Leo Bennett

Personal information
- Full name: Alfred Charles Leopold Bennett
- Born: 31 December 1914 West Norwood, London, England
- Died: 24 September 1971 (aged 56) Thames Ditton, Surrey, England
- Batting: Right-handed
- Role: Middle order batsman

Domestic team information
- 1947–1949: Northamptonshire
- FC debut: 4 June 1947 Northants v South Africans
- Last FC: 19 July 1949 Northants v Essex

Career statistics
| Competition | First-class |
| Matches | 16 |
| Runs scored | 586 |
| Batting average | 20.20 |
| 100s/50s | 0/3 |
| Top score | 68 |
| Catches/stumpings | 8/– |
- Source: CricketArchive, 6 September 2008

= Leo Bennett =

English cricketer

Major Alfred Charles Leopold Bennett (31 December 1914 at West Norwood – 24 September 1971 in Thames Ditton, Surrey) was a first-class cricketer who played for Northamptonshire for three seasons after the Second World War.

Bennett was a right-handed middle-order batsman who played for Surrey's second eleven in 1937, and might have played more for Surrey but for a mistake at the start of the 1946 season. According to a published history of the county club, Surrey, casting around for an amateur captain to lead the side in the hastily arranged first season of first-class cricket after the war, alighted on the name "Major Bennett". The intention appears to have been to offer the job to Leo Bennett, but instead, another club cricketer, Major Nigel Harvie Bennett, who had also played a few second eleven matches pre-war, was asked and he accepted the job.

Most of Leo Bennett's cricket was at club level, where he was a prominent player over many seasons and a frequent player and captain in the minor warm-up matches for the Club Cricket Conference against touring sides; he was also the captain for the BBC cricket team. During the Second World War, however, Bennett played alongside some bigger cricketing names in matches for, among others, the British Empire XI, although these games were not first-class.

In 1947 and the following two seasons, he turned out in a total of 16 first-class matches for Northamptonshire, making useful runs in his first and last seasons. His best match came against Nottinghamshire at Northampton in August 1947, when he scored 56 in the first innings and 68 in the second, his two highest first-class scores.
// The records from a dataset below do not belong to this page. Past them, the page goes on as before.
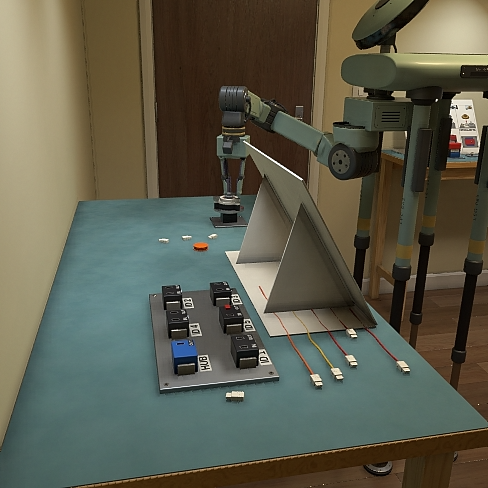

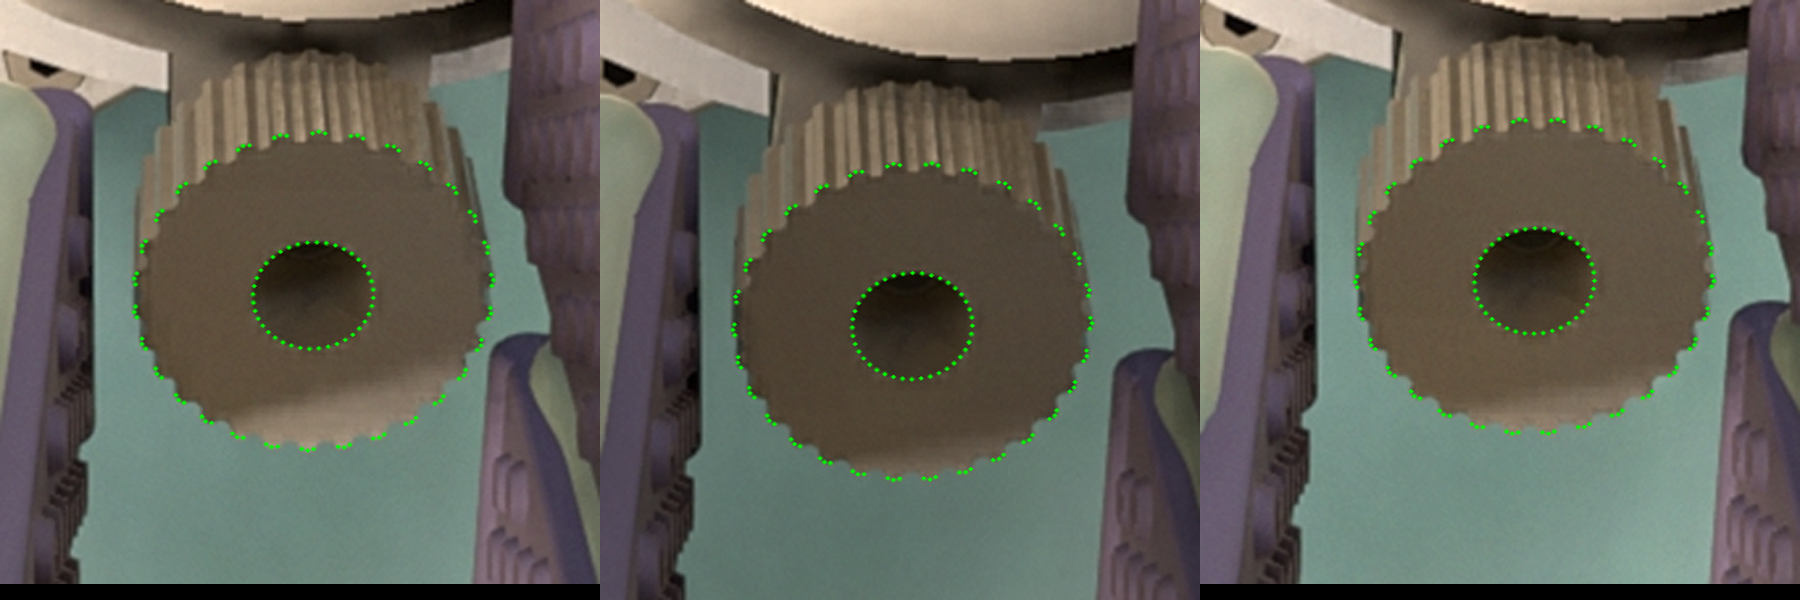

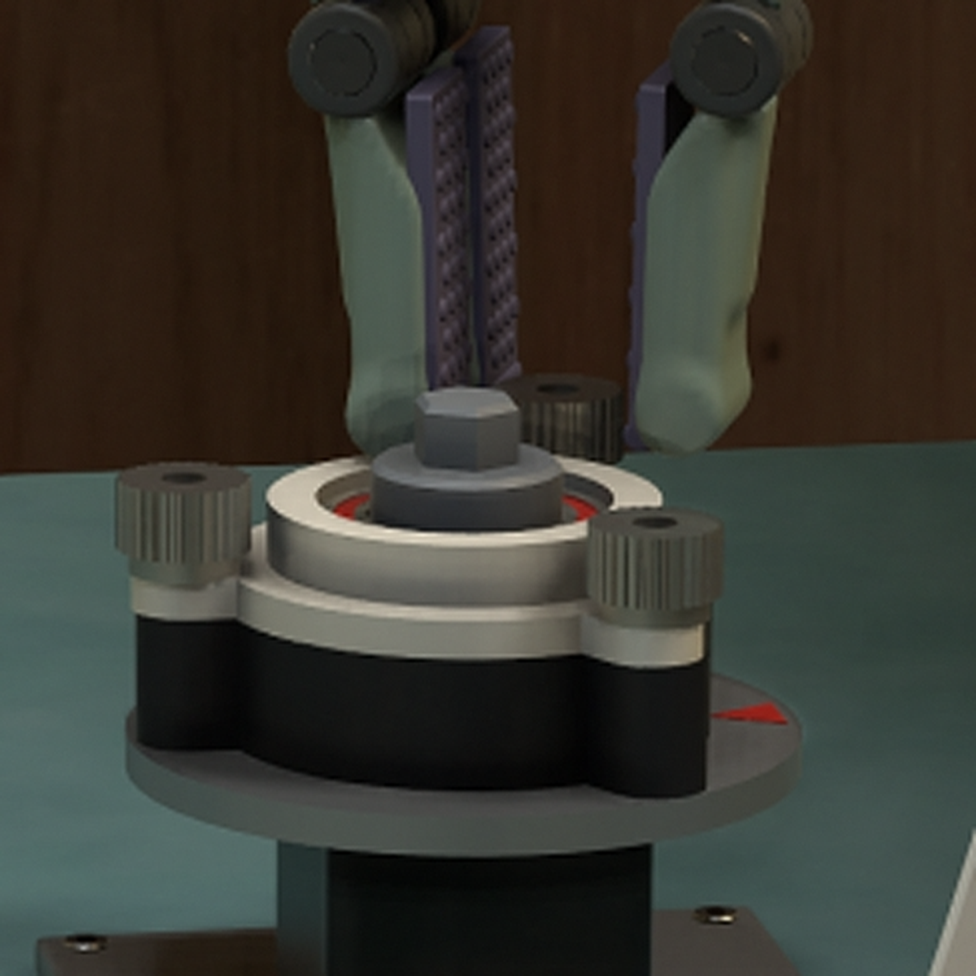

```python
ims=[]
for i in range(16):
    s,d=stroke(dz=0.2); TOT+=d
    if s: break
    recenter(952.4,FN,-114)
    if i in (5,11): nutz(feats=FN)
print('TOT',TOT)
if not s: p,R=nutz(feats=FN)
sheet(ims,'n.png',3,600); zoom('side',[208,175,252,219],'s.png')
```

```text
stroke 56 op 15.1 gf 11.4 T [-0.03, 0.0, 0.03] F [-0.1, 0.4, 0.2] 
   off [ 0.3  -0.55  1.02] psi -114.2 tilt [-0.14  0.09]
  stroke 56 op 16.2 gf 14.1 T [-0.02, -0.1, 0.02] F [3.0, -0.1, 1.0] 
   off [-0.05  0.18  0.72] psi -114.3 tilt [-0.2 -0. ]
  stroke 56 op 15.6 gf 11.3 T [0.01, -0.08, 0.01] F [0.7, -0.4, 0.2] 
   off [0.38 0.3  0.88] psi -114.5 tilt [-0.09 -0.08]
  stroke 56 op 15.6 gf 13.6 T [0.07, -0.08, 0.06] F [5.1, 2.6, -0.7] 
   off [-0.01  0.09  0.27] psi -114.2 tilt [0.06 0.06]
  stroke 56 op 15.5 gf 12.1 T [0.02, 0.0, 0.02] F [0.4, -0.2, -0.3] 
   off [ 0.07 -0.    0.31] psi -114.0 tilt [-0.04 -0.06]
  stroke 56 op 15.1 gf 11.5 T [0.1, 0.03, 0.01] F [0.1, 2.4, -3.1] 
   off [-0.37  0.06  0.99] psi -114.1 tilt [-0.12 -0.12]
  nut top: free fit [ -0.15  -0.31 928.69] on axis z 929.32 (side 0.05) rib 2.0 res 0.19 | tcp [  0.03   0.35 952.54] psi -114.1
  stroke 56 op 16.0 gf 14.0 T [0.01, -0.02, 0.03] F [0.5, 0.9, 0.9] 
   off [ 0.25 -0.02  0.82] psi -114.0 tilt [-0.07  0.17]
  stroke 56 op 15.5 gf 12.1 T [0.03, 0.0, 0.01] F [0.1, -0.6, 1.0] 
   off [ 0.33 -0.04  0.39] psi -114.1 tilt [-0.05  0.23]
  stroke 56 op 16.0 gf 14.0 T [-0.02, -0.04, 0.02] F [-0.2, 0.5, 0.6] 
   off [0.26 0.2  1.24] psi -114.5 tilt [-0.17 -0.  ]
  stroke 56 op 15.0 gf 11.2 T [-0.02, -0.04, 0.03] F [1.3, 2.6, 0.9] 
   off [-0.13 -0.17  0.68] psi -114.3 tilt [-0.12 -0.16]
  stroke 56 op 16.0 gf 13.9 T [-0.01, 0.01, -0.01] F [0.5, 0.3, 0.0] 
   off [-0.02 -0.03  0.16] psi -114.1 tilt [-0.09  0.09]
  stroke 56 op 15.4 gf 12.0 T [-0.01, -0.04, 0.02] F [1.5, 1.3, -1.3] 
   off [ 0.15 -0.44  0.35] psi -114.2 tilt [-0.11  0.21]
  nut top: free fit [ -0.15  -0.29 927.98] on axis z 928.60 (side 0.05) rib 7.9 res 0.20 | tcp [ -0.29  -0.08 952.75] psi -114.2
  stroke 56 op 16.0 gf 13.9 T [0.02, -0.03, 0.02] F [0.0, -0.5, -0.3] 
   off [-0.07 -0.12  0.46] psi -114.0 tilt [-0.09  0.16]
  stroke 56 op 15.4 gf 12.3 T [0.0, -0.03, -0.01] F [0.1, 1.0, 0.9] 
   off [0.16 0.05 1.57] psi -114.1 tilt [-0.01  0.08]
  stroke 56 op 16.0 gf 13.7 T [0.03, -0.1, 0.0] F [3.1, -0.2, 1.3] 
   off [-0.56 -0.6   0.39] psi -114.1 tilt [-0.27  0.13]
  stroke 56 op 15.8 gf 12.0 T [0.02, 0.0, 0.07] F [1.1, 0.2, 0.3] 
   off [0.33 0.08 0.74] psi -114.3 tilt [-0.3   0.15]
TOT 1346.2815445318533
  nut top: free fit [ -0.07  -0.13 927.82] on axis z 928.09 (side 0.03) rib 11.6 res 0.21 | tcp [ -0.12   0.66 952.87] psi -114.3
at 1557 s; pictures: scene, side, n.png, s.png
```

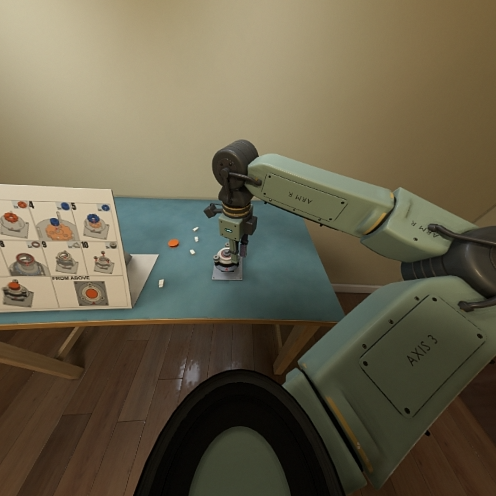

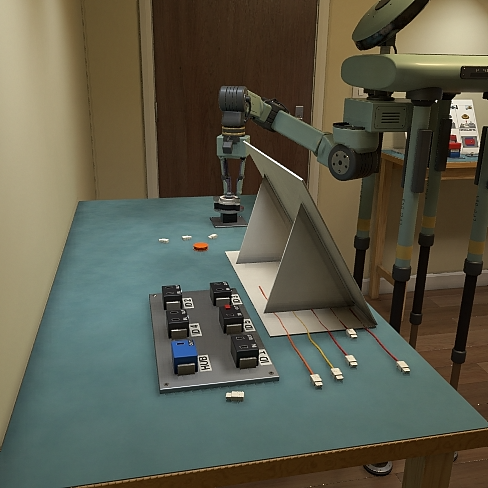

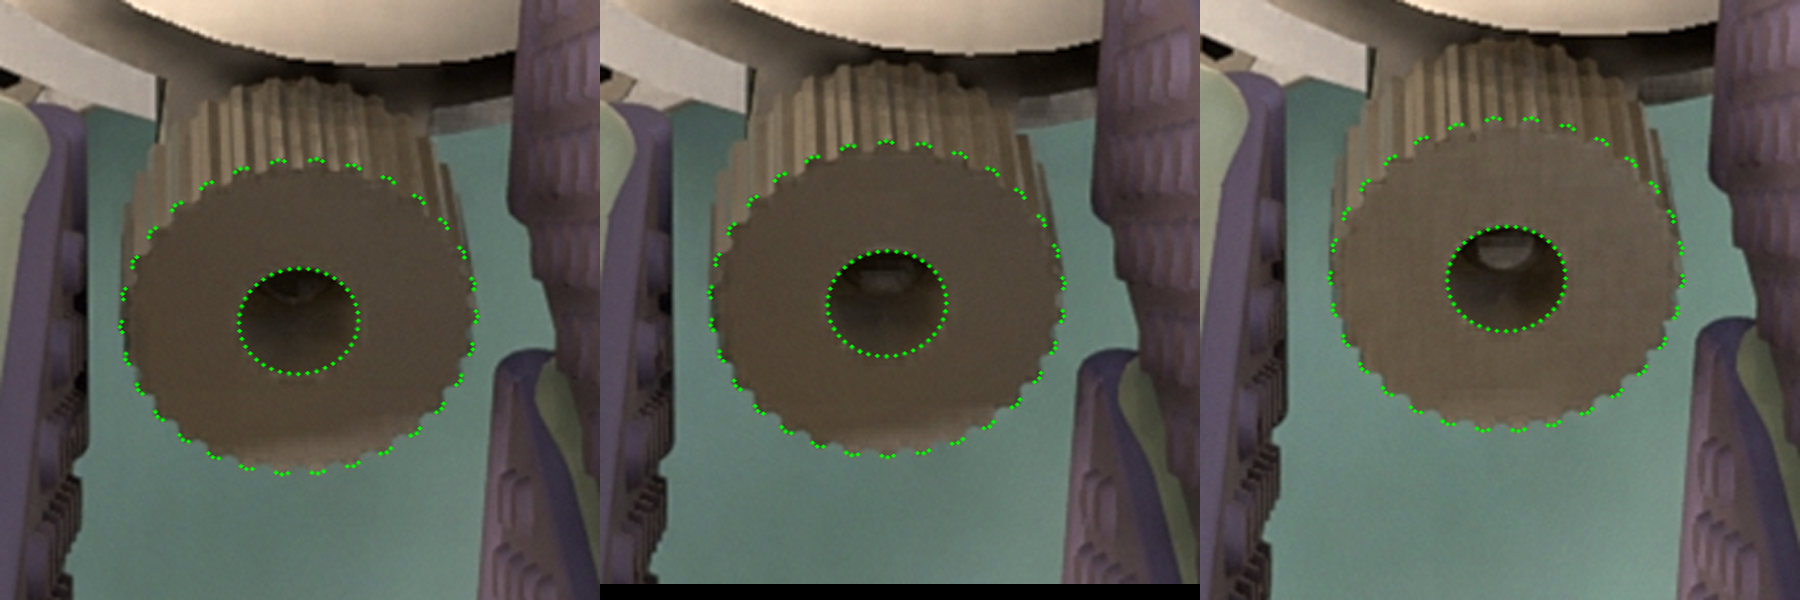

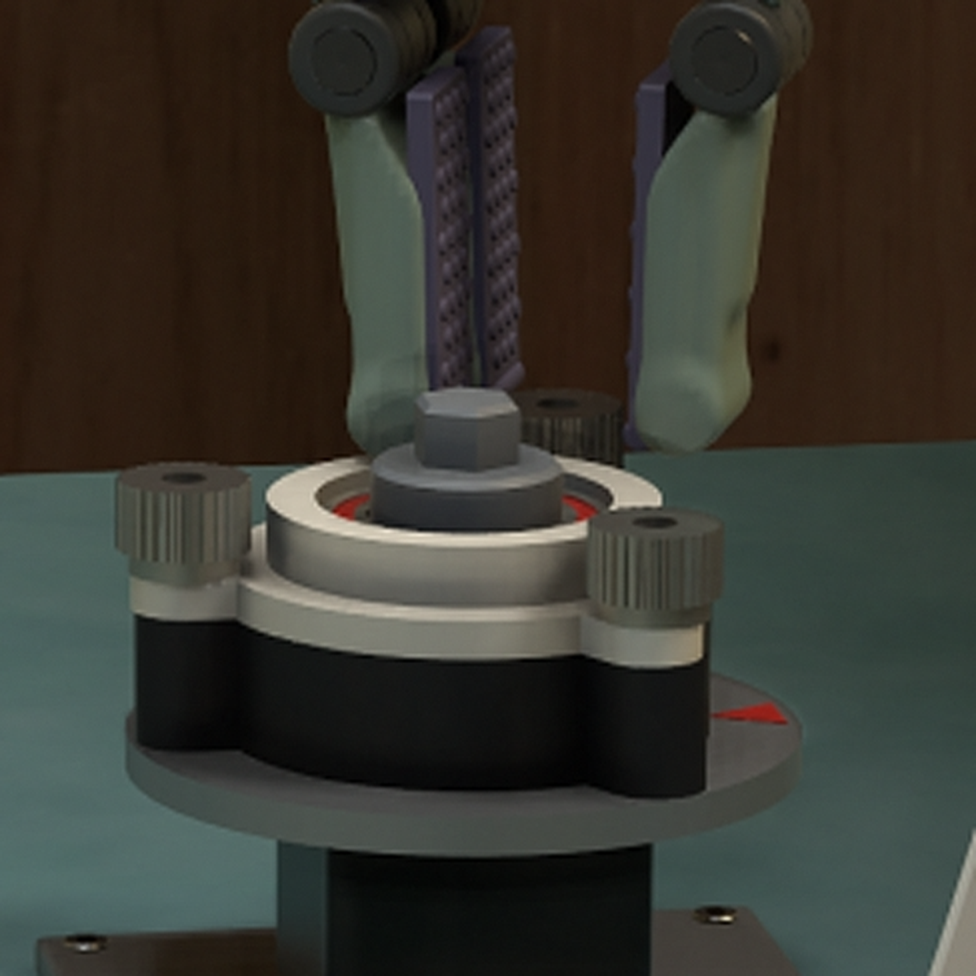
Northamptonshire still lost the match by a large margin.

His obituary in Wisden Cricketers' Almanack credits him with a book on club cricket, and he appears to have moved in exalted cricketing circles in his latter life. As late as 1962 and 1963, he was captaining Lord's Taverners teams in less-than-serious matches at Lord's: players who turned out under his captaincy included Keith Miller, David Sheppard and Norman Wisdom.

Bennett was commissioned into the Royal Fusiliers in June 1943, but later transferred to the Worcestershire Regiment. He was appointed Member of the Order of the British Empire (MBE) in 1945 for his war service.